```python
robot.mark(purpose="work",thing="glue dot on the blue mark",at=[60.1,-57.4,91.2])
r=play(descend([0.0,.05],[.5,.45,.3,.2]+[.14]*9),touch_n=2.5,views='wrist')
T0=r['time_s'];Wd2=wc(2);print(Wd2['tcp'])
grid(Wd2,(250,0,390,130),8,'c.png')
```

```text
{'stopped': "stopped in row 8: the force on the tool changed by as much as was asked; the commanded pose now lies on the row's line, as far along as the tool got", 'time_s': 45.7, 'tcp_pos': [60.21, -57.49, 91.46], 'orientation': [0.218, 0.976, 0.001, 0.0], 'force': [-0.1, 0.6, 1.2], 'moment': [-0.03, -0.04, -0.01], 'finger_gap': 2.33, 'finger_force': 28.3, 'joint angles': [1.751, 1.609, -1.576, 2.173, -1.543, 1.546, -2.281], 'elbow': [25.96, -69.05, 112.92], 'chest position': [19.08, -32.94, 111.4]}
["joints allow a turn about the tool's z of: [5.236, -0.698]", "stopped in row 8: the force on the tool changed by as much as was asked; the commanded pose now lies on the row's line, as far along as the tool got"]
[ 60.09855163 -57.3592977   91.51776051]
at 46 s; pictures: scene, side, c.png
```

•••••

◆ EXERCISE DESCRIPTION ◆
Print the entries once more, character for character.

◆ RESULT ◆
```python
robot.mark(purpose="work",thing="glue dot on the blue mark",at=[60.1,-57.4,91.2])
r=play(descend([0.0,.05],[.5,.45,.3,.2]+[.14]*9),touch_n=2.5,views='wrist')
T0=r['time_s'];Wd2=wc(2);print(Wd2['tcp'])
grid(Wd2,(250,0,390,130),8,'c.png')
```

```text
{'stopped': "stopped in row 8: the force on the tool changed by as much as was asked; the commanded pose now lies on the row's line, as far along as the tool got", 'time_s': 45.7, 'tcp_pos': [60.21, -57.49, 91.46], 'orientation': [0.218, 0.976, 0.001, 0.0], 'force': [-0.1, 0.6, 1.2], 'moment': [-0.03, -0.04, -0.01], 'finger_gap': 2.33, 'finger_force': 28.3, 'joint angles': [1.751, 1.609, -1.576, 2.173, -1.543, 1.546, -2.281], 'elbow': [25.96, -69.05, 112.92], 'chest position': [19.08, -32.94, 111.4]}
["joints allow a turn about the tool's z of: [5.236, -0.698]", "stopped in row 8: the force on the tool changed by as much as was asked; the commanded pose now lies on the row's line, as far along as the tool got"]
[ 60.09855163 -57.3592977   91.51776051]
at 46 s; pictures: scene, side, c.png
```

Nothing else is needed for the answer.